After purchasing a deal, do consumers come back? Not really.
Businesses, according to Dholakia’s study, say that only 20% of consumers return to a business after cashing in on a deal. On the other hand, consumers say that they will return. In a survey of consumers by Lightspeed Research, 65% of deal buyers said they had returned to businesses. The discrepancy can be explained by the fact that consumers return to some of the businesses they visit, but not all. Factors such as quality of service, location and price presumably influence their likelihood to return.
Does my target customer purchase deals? Probably not.
According to the Foresee study, deal purchasers are reasonably distributed across age ranges and income levels, with a skew towards women (59%). But a recent AdWeek/Harris Poll broad sample of all consumers found that 20% of respondents had purchased deals on occasion, and only 4% had purchased deals frequently. 48% knew about daily deals, but hadn’t purchased one. This points to the fact that deal shoppers are a small subset of consumers overall. Deals are a good (perhaps necessary) way to reach that subset, but most of your target market doesn’t buy deals.
How will offering a deal affect my bottom line?

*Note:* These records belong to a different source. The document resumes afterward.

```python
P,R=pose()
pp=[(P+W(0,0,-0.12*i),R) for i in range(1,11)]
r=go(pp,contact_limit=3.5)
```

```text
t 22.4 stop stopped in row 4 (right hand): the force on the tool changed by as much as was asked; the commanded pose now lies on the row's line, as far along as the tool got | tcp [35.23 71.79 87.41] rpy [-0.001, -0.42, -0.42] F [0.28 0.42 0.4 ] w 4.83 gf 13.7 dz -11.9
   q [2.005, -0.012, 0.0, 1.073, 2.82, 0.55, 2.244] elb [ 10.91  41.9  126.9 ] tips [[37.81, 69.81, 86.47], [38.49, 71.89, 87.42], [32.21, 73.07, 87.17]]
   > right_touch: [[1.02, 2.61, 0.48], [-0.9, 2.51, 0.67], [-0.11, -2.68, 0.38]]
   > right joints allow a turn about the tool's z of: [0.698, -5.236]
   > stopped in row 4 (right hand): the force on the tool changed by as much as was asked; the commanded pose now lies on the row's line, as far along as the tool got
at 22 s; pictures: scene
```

Positively, if you do your homework.
Dholakia’s study found that 56% of businesses made money when offering a deal. That means they not only gained some new, long-term customers and built awareness, but they actually made money in the process. The factors contributing to success or failure vary widely by industry and the particulars of a deal being offered, but we’ve tried to identify some of the more important ones below.
So, do daily deals work? It’s a coin toss.

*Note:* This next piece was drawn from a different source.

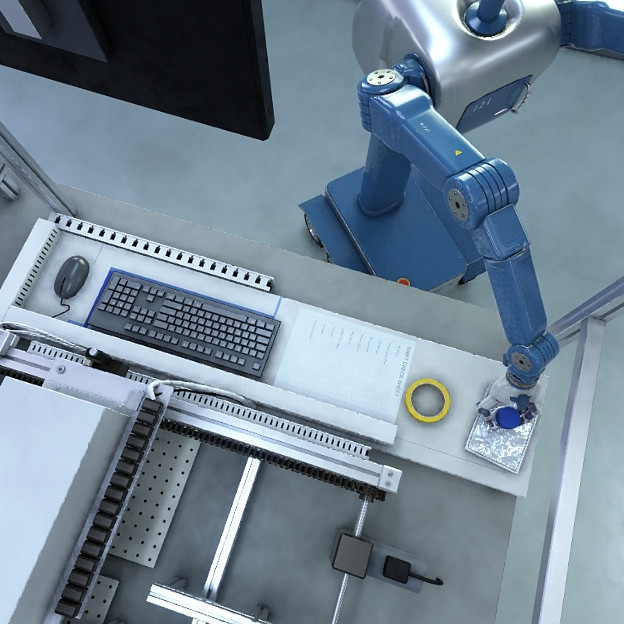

In the minds of businesses who’ve done daily deals, it’s pretty divided. A MerchantCircle study found that 77% of businesses who’ve tried deals plan to offer one again, while only 48% of Dholakia’s respondents answered such. MerchantCircle members tend to be online-savvy, while Dholokia took pains to gather a broad sample, which may explain the difference.
It’s early days yet for daily deals, but on the whole businesses’ experiences have been neutral or positive. Merchants are still learning how deals fit in to their marketing, and how to structure deals so they don’t break the bank. There is also more competition between deal providers, which will be good for both consumers and businesses in the long run. It is worth noting that consumers have no particular loyalty to Groupon or LivingSocial, and many local or niche deal providers are offering better terms to businesses. For now, Groupon and LivingSocial will reach more consumers, but you may actually be better off starting out with a deal vendor that has less reach. The worst horror stories tend to involve massive numbers of deals being redeemed at unprofitable rates. It is a good idea not to bet the farm on your first deal, as you are likely to learn valuable lessons that will help you structure and target future deals.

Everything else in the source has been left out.